İkinci olayın faili, bir ticari davada hakkında tazminat a hükmedilen bir şahıs. Bu da kafasında kendisini haklılığına inandırmış, uzunca süren dava nedeniyle de;karşı tarafla iyice husumetli hale gelmiş, muhtemelen yargılamalar sırasında da çok hoş olmayan diyaloglar olmuş, bu arada Avukata karşı da kin ve husumete varan bir zihniyete kavuşmuş. Son aşama da bu kızgınlıkla , sadece mesleki görevini yapan maktulün ofisini basıp eylemi gerçekleştirmiş, akabinde hızını almayarak karşı taraf olan kadını da gidip katletmiş.

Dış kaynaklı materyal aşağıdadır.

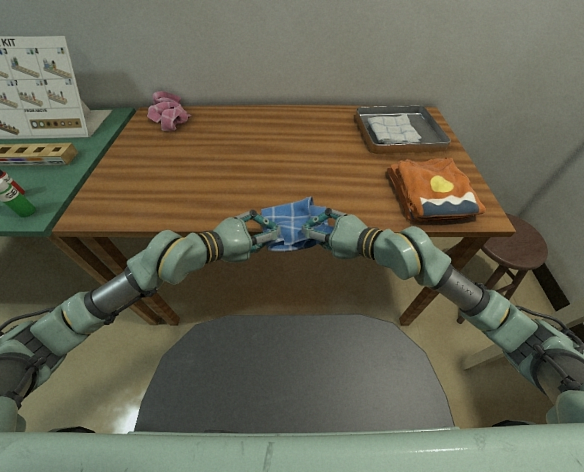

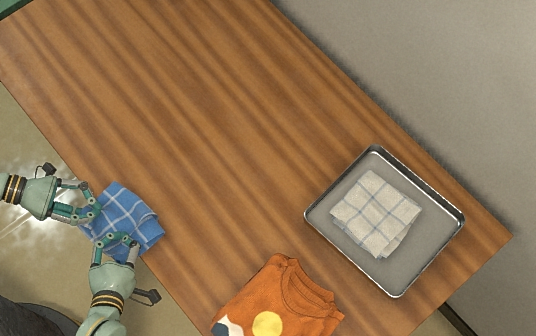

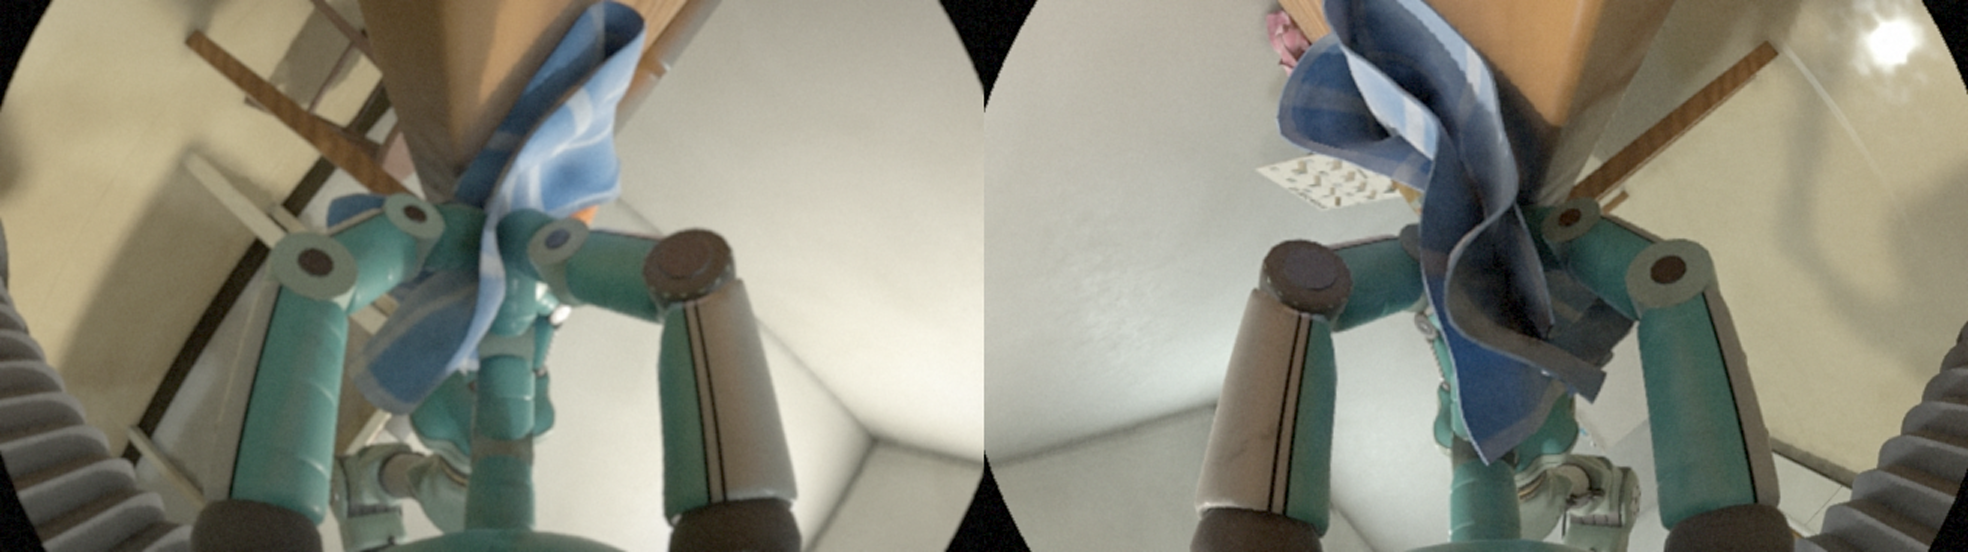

Kriminal çerçeve de kısaca izah ettiğim bu iki olay sonrası hamaset dolu laflar etmenin bir anlamı yok. Şöyle ki cezalar caydırıcı değil, toplum her yönüyle çok bunaldı, bu onun yansıması, medya bu suçlara çok özendiriyor, adalet çok geçikiyor vs. Bu ve benzeri eleştiri ve teşhislerin elbette etkisi var. Suç ve suçlu ile mücadele dünya kuruldu kurulalı yapılıyor , her toplum bunun önüne geçebilmek için yaptırımlar düzenlemiş. Şimdi asıl bana göre meselenin ne olduğuna gelelim;
Yaşadığımız toplum, maalesef ahlaki değerlerini, örf ve adetlerine olan bağlılığını yitiriyor. Hoşgörü, Saygı ve Sevgi, Fedakarlık gibi insana has değerler bitme noktasına geldi. Suç oranları ve çeşitleri günden güne artıyor. Adliyeler ipe sapa gelmez, anlaşmazlıklarla dolu davaları çözmeye çalışıyor. Kardeşler, miras yüzünden kan davalısı gibi olmuş, komşular çok basit şeyler yüzünden Adliye koridorlarında, toplumun çekirdeği olan Aile bitmiş durumda ve boşanma davaları inanılmaz artmış vaziyette. Hal böyle olunca, her türlü manevi değerini yitirmiş, hayata sadece maddiyat olarak bakan toplum ve insanımızda suça olan meylin artmasına neden oluyor.
Hepmizin bir an önce silkinip, bir birimizi suçlamak yerine kendimize gelmemiz gerekiyor. İşe de " kendimize değer vererek" başlamalıyız. Kendisine değer vermeyen, eşine ailesine ve çevresine asla değer vermez.